4) Une conception abstraite et une science naturaliste des « lois de l’histoire » qui est illustrée d’une manière frappante par la merveilleuse phrase qu’a prononcée Plekhanov en recevant les nouvelles de la révolution d’Octobre : « Mais c’est une violation de toutes les lois de l’histoire ! ».

5) Une tendance à la rechute dans la méthode analytique, en ne saisissant que des objets « distincts et séparés » figés dans leur différence : Russie – Allemagne, révolution bourgeoise –révolution socialiste, parti – masses, programme minimum – programme maximum, etc.

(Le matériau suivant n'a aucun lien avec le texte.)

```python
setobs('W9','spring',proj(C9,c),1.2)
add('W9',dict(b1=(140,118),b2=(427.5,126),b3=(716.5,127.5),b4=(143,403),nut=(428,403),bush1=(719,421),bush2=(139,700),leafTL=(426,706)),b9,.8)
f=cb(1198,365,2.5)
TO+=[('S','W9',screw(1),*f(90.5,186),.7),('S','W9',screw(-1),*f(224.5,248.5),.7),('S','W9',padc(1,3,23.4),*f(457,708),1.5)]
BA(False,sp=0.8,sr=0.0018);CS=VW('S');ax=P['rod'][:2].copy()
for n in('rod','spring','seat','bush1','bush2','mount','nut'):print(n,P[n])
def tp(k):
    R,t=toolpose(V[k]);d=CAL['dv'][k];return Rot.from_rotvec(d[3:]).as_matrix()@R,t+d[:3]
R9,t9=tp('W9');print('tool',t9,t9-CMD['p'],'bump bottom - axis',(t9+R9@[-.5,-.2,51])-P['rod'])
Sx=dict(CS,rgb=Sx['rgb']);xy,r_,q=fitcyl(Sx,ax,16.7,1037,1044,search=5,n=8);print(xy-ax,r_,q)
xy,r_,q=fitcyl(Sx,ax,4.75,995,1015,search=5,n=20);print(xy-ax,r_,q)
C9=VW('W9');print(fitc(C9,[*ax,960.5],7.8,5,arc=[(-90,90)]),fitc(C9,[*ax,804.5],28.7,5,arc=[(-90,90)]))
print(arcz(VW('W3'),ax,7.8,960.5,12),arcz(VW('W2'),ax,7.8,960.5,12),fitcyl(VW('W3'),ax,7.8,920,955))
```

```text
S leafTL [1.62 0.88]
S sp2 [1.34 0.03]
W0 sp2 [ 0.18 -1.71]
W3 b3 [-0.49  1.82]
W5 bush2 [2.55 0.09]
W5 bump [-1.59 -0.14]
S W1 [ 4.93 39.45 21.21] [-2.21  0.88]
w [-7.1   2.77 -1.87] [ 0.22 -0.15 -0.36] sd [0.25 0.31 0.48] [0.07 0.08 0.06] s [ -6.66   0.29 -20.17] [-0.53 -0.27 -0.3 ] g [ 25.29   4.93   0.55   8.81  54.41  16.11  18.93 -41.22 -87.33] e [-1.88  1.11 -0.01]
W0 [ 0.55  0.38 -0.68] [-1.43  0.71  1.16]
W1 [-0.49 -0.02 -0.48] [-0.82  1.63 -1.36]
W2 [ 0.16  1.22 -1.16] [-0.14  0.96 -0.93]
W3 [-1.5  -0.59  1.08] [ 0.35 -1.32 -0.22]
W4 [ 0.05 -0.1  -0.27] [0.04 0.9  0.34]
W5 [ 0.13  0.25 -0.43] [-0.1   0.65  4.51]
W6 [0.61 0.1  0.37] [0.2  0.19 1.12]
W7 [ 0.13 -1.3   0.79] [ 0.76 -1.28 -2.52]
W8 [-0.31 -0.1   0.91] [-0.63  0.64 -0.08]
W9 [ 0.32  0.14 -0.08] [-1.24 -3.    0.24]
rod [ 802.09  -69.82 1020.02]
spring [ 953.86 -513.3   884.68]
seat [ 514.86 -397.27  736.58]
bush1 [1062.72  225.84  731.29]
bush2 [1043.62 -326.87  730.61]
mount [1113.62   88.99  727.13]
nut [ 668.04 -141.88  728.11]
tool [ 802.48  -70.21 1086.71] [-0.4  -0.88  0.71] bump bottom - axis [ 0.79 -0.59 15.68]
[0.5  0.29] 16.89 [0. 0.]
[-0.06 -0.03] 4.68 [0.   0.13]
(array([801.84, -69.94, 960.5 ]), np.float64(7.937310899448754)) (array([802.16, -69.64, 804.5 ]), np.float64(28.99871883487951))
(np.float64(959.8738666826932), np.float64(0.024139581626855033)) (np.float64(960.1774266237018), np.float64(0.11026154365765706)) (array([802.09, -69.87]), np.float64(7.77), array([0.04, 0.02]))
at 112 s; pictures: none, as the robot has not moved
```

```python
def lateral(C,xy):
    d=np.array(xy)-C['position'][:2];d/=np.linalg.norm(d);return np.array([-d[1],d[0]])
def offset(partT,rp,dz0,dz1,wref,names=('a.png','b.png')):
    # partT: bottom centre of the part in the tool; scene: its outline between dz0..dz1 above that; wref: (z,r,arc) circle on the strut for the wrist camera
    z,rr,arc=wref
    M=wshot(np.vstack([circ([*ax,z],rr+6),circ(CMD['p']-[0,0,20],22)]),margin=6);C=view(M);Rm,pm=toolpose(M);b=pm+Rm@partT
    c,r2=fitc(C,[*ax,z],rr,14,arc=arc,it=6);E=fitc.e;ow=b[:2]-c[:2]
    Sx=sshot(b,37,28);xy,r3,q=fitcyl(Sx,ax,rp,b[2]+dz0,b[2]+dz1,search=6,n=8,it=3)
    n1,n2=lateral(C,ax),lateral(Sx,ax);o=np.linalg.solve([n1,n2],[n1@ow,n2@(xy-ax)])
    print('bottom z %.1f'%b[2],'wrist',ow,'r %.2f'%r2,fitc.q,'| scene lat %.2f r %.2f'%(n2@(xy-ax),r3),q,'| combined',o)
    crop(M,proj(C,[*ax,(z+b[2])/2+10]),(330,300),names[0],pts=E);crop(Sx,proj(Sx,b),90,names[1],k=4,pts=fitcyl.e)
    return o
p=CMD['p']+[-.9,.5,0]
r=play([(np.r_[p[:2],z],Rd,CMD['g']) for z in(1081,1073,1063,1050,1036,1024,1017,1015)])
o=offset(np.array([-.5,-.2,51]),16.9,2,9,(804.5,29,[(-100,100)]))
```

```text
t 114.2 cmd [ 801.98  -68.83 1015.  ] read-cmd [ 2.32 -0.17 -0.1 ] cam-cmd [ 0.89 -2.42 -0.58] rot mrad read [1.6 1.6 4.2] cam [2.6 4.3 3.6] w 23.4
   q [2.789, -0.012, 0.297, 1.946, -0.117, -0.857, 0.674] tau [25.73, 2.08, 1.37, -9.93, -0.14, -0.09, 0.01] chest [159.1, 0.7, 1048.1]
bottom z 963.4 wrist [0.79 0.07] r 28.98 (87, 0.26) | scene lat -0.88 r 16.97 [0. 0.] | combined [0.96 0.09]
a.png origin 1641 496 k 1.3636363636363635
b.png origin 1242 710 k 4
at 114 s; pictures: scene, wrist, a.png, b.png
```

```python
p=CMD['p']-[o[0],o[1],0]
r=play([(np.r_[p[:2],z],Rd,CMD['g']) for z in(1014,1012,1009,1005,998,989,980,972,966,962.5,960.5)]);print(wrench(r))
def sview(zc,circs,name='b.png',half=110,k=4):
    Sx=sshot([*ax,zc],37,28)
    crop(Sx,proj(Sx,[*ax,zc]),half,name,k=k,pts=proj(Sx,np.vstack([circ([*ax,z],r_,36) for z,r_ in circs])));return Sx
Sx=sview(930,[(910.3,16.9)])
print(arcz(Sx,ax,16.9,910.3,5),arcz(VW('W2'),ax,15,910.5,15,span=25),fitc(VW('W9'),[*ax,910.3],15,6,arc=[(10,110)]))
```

Il est bien entendu que Kautsky et Plekhanov avaient soigneusement lu et étudié Hegel ; mais ils l’ont pour ainsi dire « absorbé » et « digéré » au sein de leur système théorique, en tant que précurseur de l’évolutionnisme ou du déterminisme historique.

Dans quelle mesure les notes de Lénine sur (ou à propos de) la Logique de Hegel constituent-elles un défi au marxisme pré-dialectique ?

1) Tout d’abord Lénine insiste sur l’abîme philosophique qui sépare le matérialisme « bête », c’est-à-dire « métaphysique, non-développé, mort, grossier » du matérialisme marxiste, qui est plus proche, par contre, de l’idéalisme « intelligent », c’est-à-dire dialectique. Par conséquent, il critique Plekhanov sévèrement pour n’avoir rien écrit sur la Grande Logique de Hegel, « c’est-à­ dire au fond sur la dialectique comme science philosophique », et pour avoir critiqué le kantisme du point de vue du matérialisme vulgaire plutôt qu’« à la Hegel »18.

2) Il s’approprie une compréhension dialectique de la causalité : « La cause et l’effet ne sont ergo [donc, par conséquent, NDLR] que des moments de l’interdépendance universelle, de la liaison (universelle), de l’enchaînement réciproque des événements… » En même temps il approuve la démarche dialectique par laquelle Hegel dissout l’« opposition solide et abstraite » du subjectif et de l’objectif et détruit leur unilatéralité19.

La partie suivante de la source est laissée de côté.